For supporting the manifold or pipe 70 within the center element 11, there is a plurality of support hangers 80. The support hangers 80, as best shown in FIG. 3, extend through the pipe 70 in apertures drilled for the purpose of receiving the hangers 80. The hangers 80 in turn extend upwardly through the top bend 20. The hangers 80, with their holes in both the pipe 70 and in the top bend 20, are appropriately spaced apart along the length of the center element 11.

To prevent water leakage through the apertures in the top bend 20 through which the hangers 20 extend, sealing material, such as the sealing putty 84, is used. The sealing putty material is generally effective, but any water that does migrate through any of the apertures is soaked up by a foam sealing strip 82. The strip 82 is discussed below.
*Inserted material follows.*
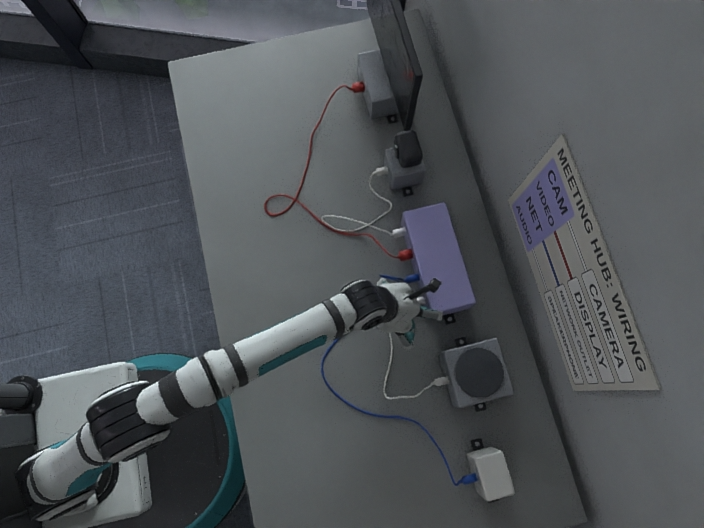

The water that is soaked up by the foam strip 82 migrates to the end brackets 40 and 50 and then seeps outside the evaporative cooler housing. The water causes staining from the mineral deposits in the water.

The apparatus of the present invention overcomes this problem by utilizing a different suspension system for the water manifold. That is, a different design water manifold is utilized in the apparatus of the present invention.

On top of the bend 20 is the cushion and sealing strip 82. The cushion and sealing strip 82 serves primarily as an air seal to prevent air form going over the evaporative medium 2 instead of through the medium. A second function of the strip 82 is to act as a cushion between the top bend 20 of the center element 11 and the top of the evaporative cooler housing (not shown) in which the medium 2 and the water distribution apparatus 10 is disposed.

However, the foam strip 82 also acts as a sponge and water conduit for water which migrates through the apertures in which the support anchors 80 are disposed and past the sealing putty, such as the putty 84 (see FIGS. 2 and 4) that is used to seal the apertures and the support anchors. The water migrates along the foam strip 82 to the end brackets 40 and 50 and through the apertures as along the screw fasteners which extend through the apertures in the brackets to secure the brackets and the water distribution apparatus 10 to the evaporative cooler housing. The water then runs (flows) down the housing and stains the outside of the housing. The stains, of course, detract from the appearance of the apparatus and can also have a deleterious effect on both the evaporative cooler and the roof on which the evaporative cooler apparatus is disposed.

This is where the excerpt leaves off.